Testing in support of this investigation has been ongoing since mid-October, when a laboratory at the Atlantic Veterinary College reported that it had detected the virus.
DFO has tested all 48 samples received as part of the original reports and the results are all negative for the virus. These results are consistent with the findings of an independent laboratory in Norway, which also tested samples associated with this investigation and provided a report to the CFIA.
Additional testing continues and results will be provided when ready.
As part of the investigation, the CFIA and DFO are also looking at how the samples were collected, handled, transported and stored.

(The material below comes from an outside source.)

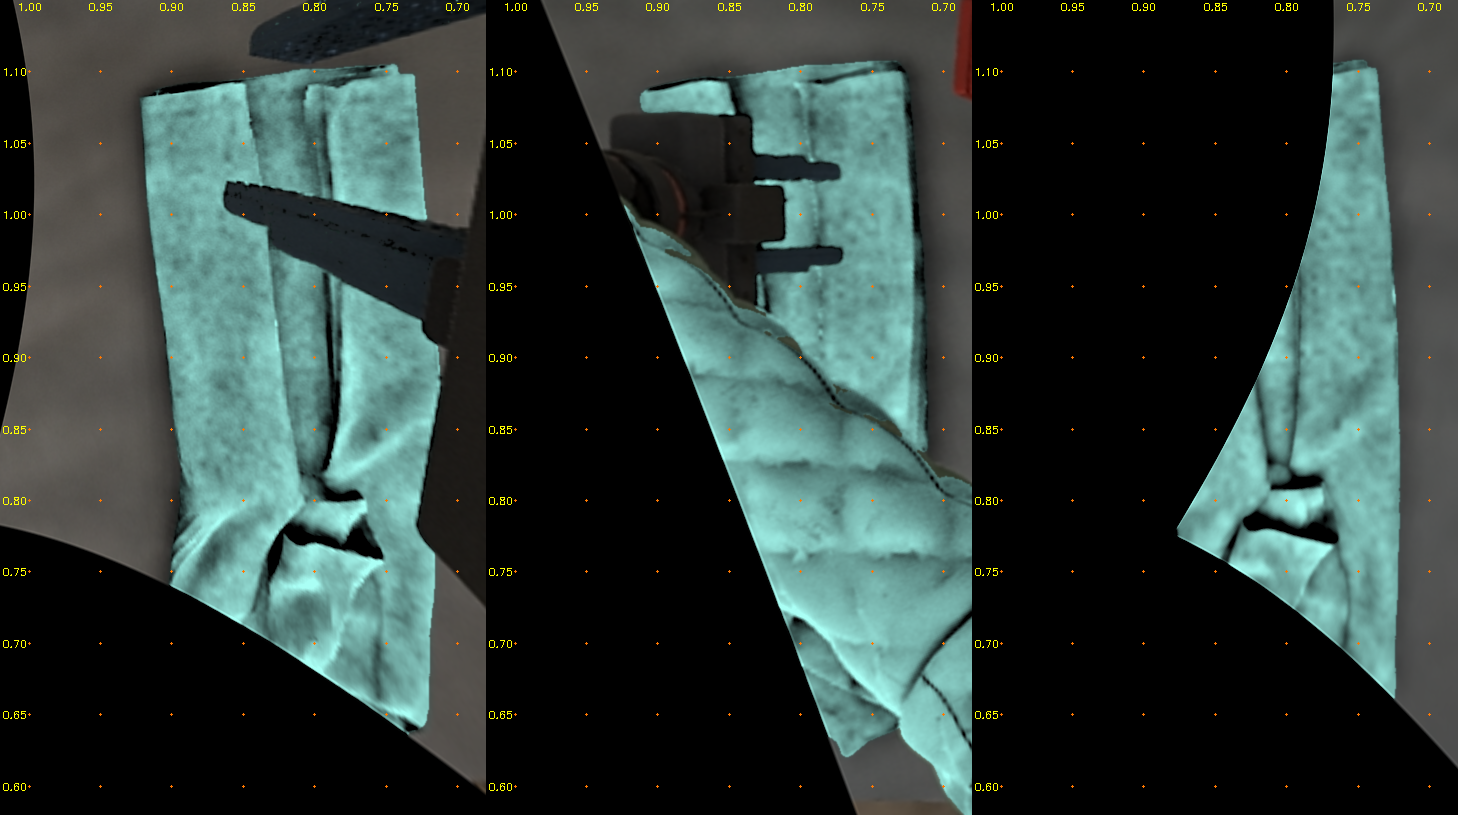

In recent years, over 5,000 wild and farmed salmon in BC have been tested by the Federal Government and the Province of BC and none have ever tested positive for the disease.
The CFIA, in collaboration with DFO and the Province of BC, is assessing the current testing levels for this virus in both wild and aquaculture populations in BC and will increase surveillance activities as required.
Infectious salmon anaemia poses no risk to people.
In Canada, infectious salmon anaemia is a "federally reportable disease" in Canada. This means that all suspected or confirmed cases must be immediately reported to the CFIA.
Under the CFIA's National Aquatic Animal Health Programme, suspected federally reportable diseases such as infectious salmon anaemia must be confirmed at the DFO national reference laboratory.